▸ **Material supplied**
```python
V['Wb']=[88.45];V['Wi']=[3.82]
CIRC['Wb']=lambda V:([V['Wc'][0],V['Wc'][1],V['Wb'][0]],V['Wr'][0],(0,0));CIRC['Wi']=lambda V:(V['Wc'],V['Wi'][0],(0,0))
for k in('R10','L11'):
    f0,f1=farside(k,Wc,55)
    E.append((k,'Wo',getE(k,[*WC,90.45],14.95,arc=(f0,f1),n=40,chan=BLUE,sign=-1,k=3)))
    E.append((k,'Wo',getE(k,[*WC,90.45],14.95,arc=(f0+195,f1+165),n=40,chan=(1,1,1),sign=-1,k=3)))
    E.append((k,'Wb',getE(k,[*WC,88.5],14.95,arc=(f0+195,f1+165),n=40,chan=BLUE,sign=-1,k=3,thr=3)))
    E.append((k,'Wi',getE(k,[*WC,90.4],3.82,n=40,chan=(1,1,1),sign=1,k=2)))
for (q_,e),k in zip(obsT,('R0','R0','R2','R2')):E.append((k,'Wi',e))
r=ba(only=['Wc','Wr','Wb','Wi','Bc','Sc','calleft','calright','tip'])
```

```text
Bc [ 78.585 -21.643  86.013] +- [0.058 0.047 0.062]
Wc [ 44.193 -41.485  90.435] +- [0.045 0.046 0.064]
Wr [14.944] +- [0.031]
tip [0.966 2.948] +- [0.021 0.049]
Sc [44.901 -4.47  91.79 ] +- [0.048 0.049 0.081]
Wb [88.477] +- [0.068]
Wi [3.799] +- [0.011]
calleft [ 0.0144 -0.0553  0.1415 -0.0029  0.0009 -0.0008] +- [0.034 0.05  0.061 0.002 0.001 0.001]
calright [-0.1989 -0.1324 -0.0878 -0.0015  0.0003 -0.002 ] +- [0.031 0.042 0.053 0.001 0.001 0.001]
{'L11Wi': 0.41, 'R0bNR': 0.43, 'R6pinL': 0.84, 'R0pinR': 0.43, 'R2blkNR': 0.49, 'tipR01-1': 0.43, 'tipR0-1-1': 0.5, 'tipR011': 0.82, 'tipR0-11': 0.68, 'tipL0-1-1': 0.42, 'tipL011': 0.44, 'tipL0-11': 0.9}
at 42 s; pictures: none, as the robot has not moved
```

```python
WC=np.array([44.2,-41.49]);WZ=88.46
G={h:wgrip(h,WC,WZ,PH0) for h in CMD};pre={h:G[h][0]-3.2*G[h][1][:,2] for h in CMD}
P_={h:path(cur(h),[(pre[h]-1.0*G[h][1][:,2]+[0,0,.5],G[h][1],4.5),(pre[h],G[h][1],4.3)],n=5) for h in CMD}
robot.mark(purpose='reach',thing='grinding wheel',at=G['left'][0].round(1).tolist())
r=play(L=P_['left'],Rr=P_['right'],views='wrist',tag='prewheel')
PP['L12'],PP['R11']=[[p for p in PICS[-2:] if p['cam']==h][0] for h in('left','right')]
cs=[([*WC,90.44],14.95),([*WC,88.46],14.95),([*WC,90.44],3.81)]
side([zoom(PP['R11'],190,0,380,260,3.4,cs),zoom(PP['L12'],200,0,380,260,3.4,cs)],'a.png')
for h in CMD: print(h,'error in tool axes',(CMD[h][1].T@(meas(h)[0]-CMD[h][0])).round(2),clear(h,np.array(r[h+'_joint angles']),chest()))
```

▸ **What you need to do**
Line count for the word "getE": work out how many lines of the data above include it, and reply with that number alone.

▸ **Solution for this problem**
4